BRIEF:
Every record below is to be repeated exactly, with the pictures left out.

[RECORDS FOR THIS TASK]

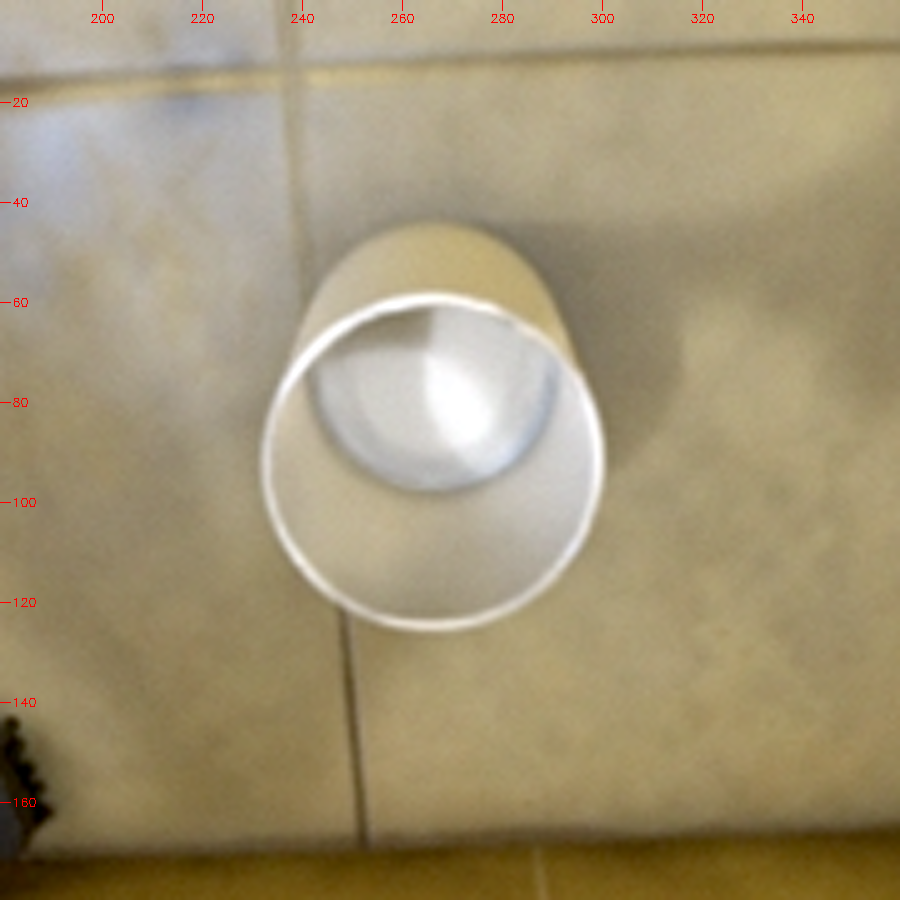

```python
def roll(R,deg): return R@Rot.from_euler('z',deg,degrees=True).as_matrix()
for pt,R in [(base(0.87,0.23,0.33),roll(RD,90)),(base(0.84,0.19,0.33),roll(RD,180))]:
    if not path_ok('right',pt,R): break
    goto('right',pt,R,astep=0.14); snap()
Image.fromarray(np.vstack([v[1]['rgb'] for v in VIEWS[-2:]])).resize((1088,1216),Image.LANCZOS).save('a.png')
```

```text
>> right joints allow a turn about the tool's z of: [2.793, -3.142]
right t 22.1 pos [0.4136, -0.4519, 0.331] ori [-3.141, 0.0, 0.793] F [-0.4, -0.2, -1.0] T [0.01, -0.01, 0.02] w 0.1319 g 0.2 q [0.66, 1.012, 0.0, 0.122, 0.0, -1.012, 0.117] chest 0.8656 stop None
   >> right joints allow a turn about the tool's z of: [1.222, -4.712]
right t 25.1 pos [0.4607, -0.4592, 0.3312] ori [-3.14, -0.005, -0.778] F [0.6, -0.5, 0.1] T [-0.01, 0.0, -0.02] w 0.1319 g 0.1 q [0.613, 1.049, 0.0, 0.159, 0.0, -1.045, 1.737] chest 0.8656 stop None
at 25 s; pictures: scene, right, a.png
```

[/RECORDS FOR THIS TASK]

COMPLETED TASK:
```python
def roll(R,deg): return R@Rot.from_euler('z',deg,degrees=True).as_matrix()
for pt,R in [(base(0.87,0.23,0.33),roll(RD,90)),(base(0.84,0.19,0.33),roll(RD,180))]:
    if not path_ok('right',pt,R): break
    goto('right',pt,R,astep=0.14); snap()
Image.fromarray(np.vstack([v[1]['rgb'] for v in VIEWS[-2:]])).resize((1088,1216),Image.LANCZOS).save('a.png')
```

```text
>> right joints allow a turn about the tool's z of: [2.793, -3.142]
right t 22.1 pos [0.4136, -0.4519, 0.331] ori [-3.141, 0.0, 0.793] F [-0.4, -0.2, -1.0] T [0.01, -0.01, 0.02] w 0.1319 g 0.2 q [0.66, 1.012, 0.0, 0.122, 0.0, -1.012, 0.117] chest 0.8656 stop None
   >> right joints allow a turn about the tool's z of: [1.222, -4.712]
right t 25.1 pos [0.4607, -0.4592, 0.3312] ori [-3.14, -0.005, -0.778] F [0.6, -0.5, 0.1] T [-0.01, 0.0, -0.02] w 0.1319 g 0.1 q [0.613, 1.049, 0.0, 0.159, 0.0, -1.045, 1.737] chest 0.8656 stop None
at 25 s; pictures: scene, right, a.png
```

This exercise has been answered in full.